Rather than trying to sleep at different times each week, I just started sleeping at 2 or thereabouts every week. I had slept much later, though, the previous night. My body felt tired but my mind hadn’t accepted this yet but it was close to getting there. That’s when I heard it.
I wasn’t sure what it was in the beginning. It sounded like a moan. A very soft moan. Gloria was moaning. Gloria was in the middle of a particularly long moan when she suddenly stopped. I heard her whisper, “do you think he is asleep yet?”
I was wide awake.
“His light is off. I think so,” Arjun clearly wanted to get back to whatever he was doing.
The moaning resumed. Before long, it was accompanied by some new sounds.
It was exciting, sort of. I don’t think I had heard anyone having sex before. Everything I knew about sex came from Harold Robbins novels and porn video cassettes.
Excitement made way for amusement. Amusement gave way to indifference. Indifference to sadness. There had been plenty of times when I had felt lonely. For the first time, I felt a very specific loneliness, from that realization of the empty spaces in my life. Maybe that is what Adam felt when he ate the apple for the first time.
I didn’t want to be there anymore. As quietly as possible, I rolled up my mattress, bedsheet, pillow and blanket inside, and carried it out to the terrace and unrolled it on the far side where the noises from the street below overpowered everything else.
Maybe for that one night, despite the light polluting the sky, it looked like every star was out there, like someone out there knew I could do with a distraction. With both palms under my head, I soaked it all in.

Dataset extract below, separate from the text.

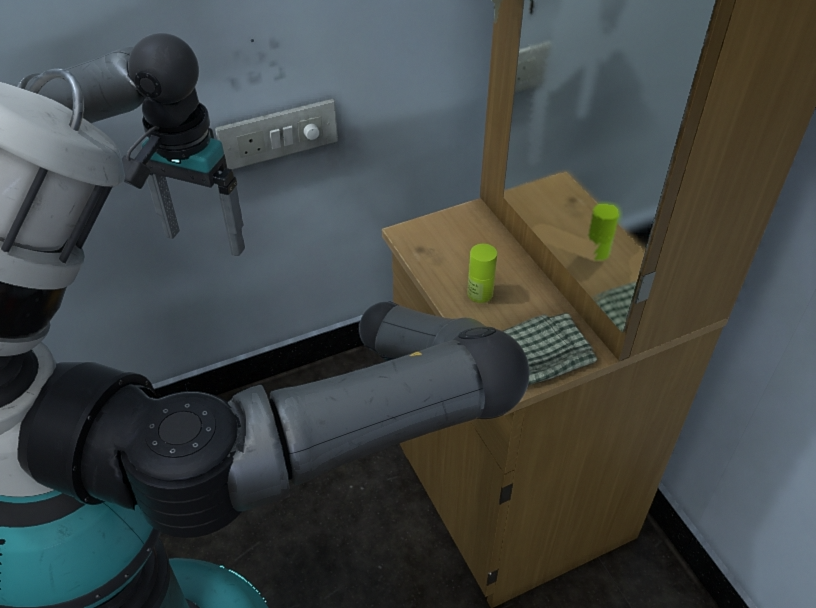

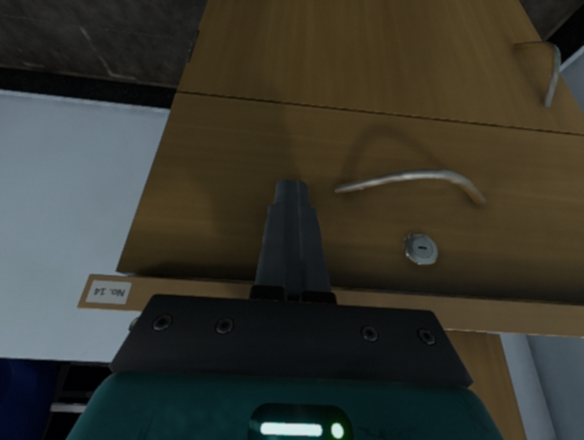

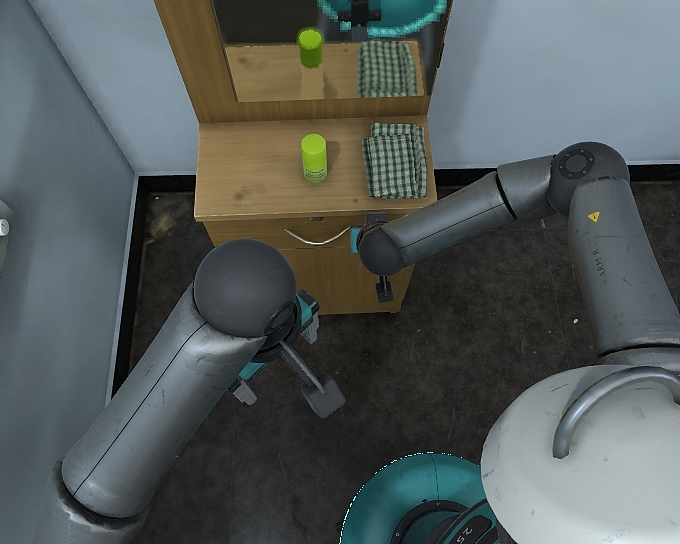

I wouldn’t say it came out of nowhere.
As much as I would have liked nothing but the sky in my field of vision, there was the top floor of my own building to my left, with the large PVC water tank above it as well as the two satellite TV antennae for the two houses below us. I could see something similar for the house next door. We shared a wall with the three houses on the other side and someone had decided that wall should be 12 feet tall.

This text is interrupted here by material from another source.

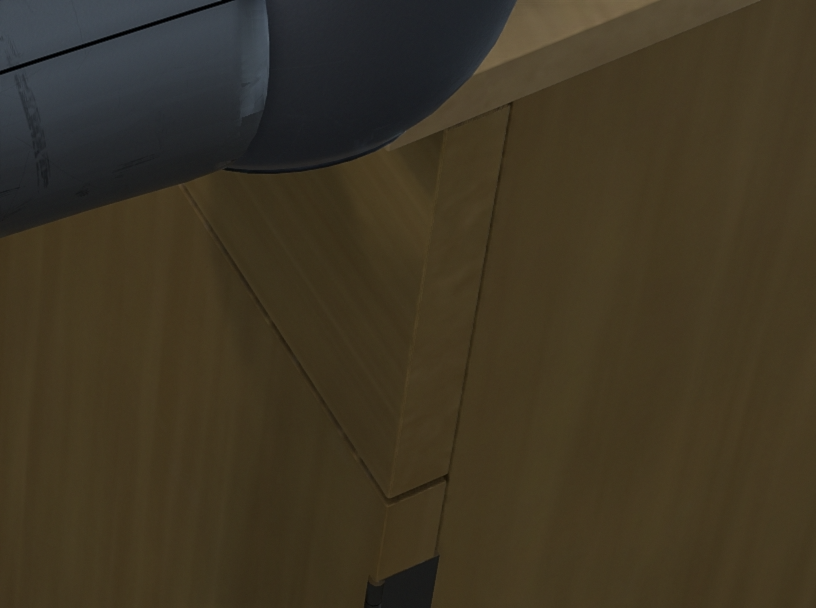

The triangle of light emerged slowly from behind the water tank, on my left. It was bright but not in a way that lit up the entire neighbourhood. It wasn’t that it had a lot of light bulbs on its hull. No, it’s body was the light, like a firefly, a soft light-emitting object that slowly made its way through the air without a sound. It couldn’t have been more than 200m above us but I couldn’t hear a thing, not even a hum.
It wasn’t fast. It was taking its time, slowly gliding over one of the biggest cities in the world, like it had nowhere else to be, without a care about who could see it. As it passed over me, I couldn’t see flames, an exhaust, a contrail, nothing anywhere which indicated what was propelling this craft forward or keeping it up.
It had glided quietly to the other edge of my vision and I had to sit up and peer over the parapet to see the craft. It didn’t change course, flew in a straight line, due east, till it became just another speck of light, indistinguishable from the stars in the night sky.
I stared behind it for a long time, hoping it would come back, that I would get some indication of what I had just witnessed but I knew that wasn’t going to happen. When I lay down on the mattress again, my heart was light again.
I didn’t need an explanation. I had an explanation. A UFO was explanation enough. And I was happy I had seen one. Nobody would believe me, of course, even if I made the distinction between UFOs and aliens. This was my secret. Mine and every other lonely soul in Delhi who happened to be on their terrace, looking up at the stars, wondering why they were alone and realizing…we are not alone.